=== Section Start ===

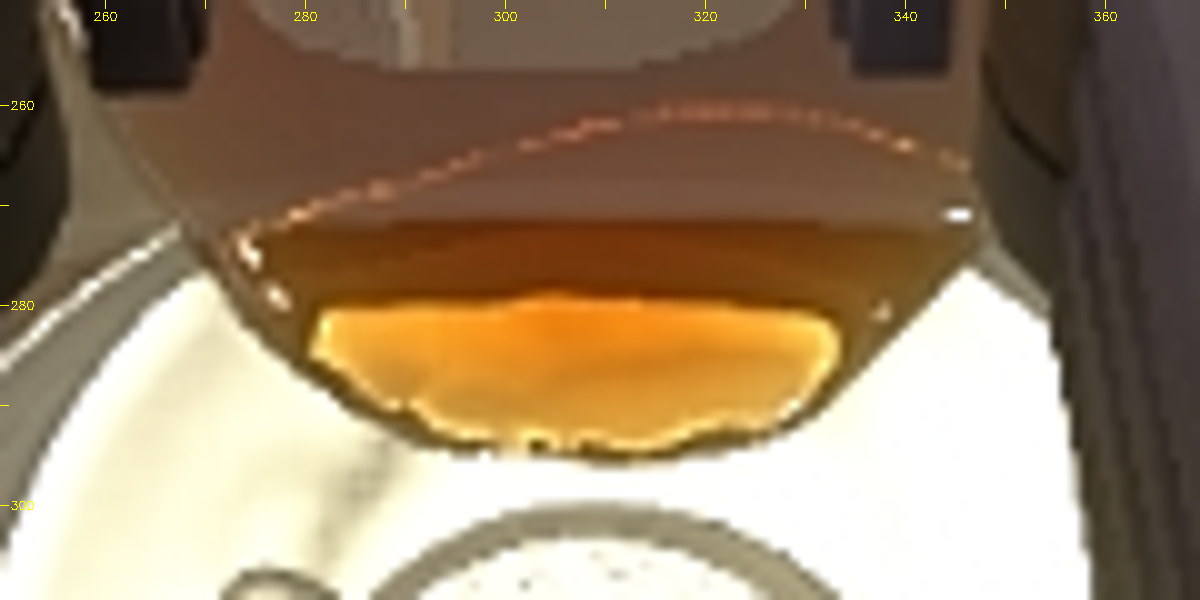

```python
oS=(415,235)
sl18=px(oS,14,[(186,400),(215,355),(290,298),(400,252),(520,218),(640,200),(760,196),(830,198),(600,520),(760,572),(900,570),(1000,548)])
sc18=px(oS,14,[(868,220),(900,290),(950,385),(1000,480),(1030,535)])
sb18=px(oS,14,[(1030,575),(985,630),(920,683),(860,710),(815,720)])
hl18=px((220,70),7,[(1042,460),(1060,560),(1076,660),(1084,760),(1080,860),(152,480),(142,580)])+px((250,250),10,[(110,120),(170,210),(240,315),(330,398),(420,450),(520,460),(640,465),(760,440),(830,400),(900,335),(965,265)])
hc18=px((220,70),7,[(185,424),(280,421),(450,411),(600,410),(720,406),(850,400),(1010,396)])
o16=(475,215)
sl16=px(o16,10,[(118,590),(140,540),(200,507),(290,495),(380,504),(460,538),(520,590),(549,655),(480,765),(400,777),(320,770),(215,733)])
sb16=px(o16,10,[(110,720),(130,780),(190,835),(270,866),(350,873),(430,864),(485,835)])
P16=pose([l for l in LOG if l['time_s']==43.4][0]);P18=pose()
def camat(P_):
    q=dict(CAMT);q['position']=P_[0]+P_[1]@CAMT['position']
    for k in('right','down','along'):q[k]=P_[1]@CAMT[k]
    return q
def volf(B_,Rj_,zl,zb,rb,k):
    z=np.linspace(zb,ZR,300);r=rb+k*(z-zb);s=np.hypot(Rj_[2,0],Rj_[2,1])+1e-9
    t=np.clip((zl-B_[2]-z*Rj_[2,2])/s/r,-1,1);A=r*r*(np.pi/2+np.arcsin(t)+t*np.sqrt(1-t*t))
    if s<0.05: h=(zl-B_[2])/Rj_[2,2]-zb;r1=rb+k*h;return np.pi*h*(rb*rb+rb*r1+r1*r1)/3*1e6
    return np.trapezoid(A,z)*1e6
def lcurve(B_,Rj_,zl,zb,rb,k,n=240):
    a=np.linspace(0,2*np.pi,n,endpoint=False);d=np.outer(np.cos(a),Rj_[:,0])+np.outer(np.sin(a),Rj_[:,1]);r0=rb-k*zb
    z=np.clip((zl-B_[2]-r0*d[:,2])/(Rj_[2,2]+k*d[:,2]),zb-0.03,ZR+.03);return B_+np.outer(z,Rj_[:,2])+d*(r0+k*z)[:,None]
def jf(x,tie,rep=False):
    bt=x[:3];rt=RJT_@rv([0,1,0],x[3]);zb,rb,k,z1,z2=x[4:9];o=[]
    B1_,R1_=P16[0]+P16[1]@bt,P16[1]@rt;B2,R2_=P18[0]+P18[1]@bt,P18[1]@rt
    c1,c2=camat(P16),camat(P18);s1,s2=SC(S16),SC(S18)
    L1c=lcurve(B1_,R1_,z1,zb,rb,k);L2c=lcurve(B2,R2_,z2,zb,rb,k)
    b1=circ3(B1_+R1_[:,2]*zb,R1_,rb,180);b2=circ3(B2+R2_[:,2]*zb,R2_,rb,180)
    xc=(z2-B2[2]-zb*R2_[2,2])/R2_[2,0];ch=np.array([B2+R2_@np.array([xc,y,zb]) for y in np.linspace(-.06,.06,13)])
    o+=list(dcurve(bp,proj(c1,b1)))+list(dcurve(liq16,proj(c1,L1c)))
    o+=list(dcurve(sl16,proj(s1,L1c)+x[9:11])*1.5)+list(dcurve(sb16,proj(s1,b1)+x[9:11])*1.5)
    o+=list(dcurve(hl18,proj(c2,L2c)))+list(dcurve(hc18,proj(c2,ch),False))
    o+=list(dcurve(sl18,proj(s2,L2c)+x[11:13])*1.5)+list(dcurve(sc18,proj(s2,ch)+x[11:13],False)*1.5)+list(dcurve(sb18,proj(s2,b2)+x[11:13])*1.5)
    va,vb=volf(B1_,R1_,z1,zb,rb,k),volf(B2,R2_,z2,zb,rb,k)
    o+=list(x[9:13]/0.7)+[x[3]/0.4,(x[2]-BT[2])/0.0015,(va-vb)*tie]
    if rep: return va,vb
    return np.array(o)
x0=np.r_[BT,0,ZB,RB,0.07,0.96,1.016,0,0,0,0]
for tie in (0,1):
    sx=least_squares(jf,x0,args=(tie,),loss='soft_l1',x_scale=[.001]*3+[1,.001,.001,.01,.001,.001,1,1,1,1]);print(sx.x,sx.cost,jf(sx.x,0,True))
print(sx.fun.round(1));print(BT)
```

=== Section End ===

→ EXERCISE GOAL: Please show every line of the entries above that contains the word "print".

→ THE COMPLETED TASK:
    sx=least_squares(jf,x0,args=(tie,),loss='soft_l1',x_scale=[.001]*3+[1,.001,.001,.01,.001,.001,1,1,1,1]);print(sx.x,sx.cost,jf(sx.x,0,True))
print(sx.fun.round(1));print(BT)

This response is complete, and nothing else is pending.